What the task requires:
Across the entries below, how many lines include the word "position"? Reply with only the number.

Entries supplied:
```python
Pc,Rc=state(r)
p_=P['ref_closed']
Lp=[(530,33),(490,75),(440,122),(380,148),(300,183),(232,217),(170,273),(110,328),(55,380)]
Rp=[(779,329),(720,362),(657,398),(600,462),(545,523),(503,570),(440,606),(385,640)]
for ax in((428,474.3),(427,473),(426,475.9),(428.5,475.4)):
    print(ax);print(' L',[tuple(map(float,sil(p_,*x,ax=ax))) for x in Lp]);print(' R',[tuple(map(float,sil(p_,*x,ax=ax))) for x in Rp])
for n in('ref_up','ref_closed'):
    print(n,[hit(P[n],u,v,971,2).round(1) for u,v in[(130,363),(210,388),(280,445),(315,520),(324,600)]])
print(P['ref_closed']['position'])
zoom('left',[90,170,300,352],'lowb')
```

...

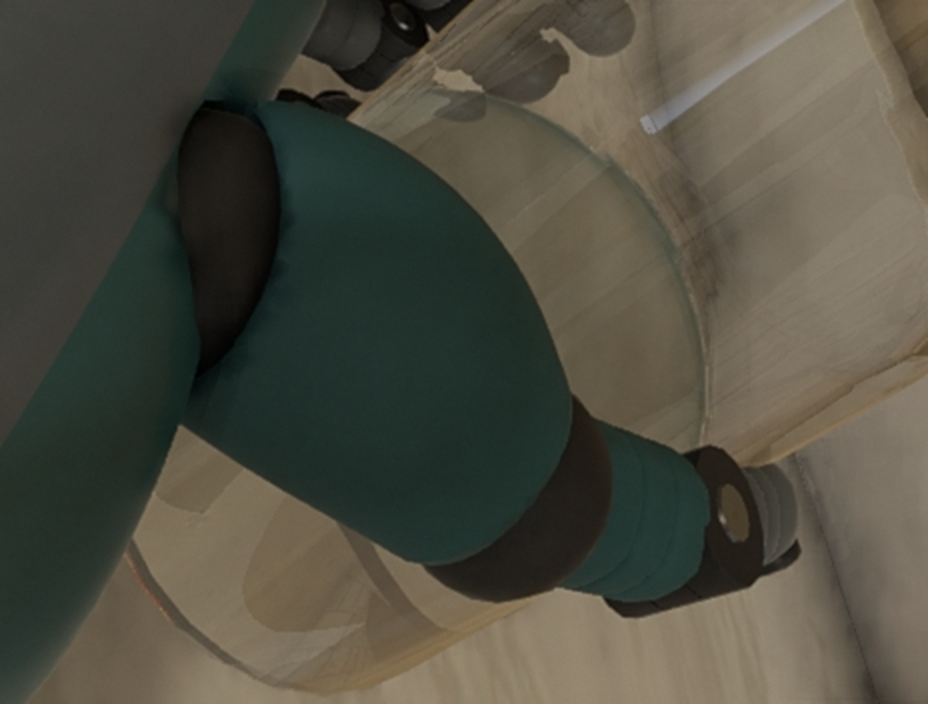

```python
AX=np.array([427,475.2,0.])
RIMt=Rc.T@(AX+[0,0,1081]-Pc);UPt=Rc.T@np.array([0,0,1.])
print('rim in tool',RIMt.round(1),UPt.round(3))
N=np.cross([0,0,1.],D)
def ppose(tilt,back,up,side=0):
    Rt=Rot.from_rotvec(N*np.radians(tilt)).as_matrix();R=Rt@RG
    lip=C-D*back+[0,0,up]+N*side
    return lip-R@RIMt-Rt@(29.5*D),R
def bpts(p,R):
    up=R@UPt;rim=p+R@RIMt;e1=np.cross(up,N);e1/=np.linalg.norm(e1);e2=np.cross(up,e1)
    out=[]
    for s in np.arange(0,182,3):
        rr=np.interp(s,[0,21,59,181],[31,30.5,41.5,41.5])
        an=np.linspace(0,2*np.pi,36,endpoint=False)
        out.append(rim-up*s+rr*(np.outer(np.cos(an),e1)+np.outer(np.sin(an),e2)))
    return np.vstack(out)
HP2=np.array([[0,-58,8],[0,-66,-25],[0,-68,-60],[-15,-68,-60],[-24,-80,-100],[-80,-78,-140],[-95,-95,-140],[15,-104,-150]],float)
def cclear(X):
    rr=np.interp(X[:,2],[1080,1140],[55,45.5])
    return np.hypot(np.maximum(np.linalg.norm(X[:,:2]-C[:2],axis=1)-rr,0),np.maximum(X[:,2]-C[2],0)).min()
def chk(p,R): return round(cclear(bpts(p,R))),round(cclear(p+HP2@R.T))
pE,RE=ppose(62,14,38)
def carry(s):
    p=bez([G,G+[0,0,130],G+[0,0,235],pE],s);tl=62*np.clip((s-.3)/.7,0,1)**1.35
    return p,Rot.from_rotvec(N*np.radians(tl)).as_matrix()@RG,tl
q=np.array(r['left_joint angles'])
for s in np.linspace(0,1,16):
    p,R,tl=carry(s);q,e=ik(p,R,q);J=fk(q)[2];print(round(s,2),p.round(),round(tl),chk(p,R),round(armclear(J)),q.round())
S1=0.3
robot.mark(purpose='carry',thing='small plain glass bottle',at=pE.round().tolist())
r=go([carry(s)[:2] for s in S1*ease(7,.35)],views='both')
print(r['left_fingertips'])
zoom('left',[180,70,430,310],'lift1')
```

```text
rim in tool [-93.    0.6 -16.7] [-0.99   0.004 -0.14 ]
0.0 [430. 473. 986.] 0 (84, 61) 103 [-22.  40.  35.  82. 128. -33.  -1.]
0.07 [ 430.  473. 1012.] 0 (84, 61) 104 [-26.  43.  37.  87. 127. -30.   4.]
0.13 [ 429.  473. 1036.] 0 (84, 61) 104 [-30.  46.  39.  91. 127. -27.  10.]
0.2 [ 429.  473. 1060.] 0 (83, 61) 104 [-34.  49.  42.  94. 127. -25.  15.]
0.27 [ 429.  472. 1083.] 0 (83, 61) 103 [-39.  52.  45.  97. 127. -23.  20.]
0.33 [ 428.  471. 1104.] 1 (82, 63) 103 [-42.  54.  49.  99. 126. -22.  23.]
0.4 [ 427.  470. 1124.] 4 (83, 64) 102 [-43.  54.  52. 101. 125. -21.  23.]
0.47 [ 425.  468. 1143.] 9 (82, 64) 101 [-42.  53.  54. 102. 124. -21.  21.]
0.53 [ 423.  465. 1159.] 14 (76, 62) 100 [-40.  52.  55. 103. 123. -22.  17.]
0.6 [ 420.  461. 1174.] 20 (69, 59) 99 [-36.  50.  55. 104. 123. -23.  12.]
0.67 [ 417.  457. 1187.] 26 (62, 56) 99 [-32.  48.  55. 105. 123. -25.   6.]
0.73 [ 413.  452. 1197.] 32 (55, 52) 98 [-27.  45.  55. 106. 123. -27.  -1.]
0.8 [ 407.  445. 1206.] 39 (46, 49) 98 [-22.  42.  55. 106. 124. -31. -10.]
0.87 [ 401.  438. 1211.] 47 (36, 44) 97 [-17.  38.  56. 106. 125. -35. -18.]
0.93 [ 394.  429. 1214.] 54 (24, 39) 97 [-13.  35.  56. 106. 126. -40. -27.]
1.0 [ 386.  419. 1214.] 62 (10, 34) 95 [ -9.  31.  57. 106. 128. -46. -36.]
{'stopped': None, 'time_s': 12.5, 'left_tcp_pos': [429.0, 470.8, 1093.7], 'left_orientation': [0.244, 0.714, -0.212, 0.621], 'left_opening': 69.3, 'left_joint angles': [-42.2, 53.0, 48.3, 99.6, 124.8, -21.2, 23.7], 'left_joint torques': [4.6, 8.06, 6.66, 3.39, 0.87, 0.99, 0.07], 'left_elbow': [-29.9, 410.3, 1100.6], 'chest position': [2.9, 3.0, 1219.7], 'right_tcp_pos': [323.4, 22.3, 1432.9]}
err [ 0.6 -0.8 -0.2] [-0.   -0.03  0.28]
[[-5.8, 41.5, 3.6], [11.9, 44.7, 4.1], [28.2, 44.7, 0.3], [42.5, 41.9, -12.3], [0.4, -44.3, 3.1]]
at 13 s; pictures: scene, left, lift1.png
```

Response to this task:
2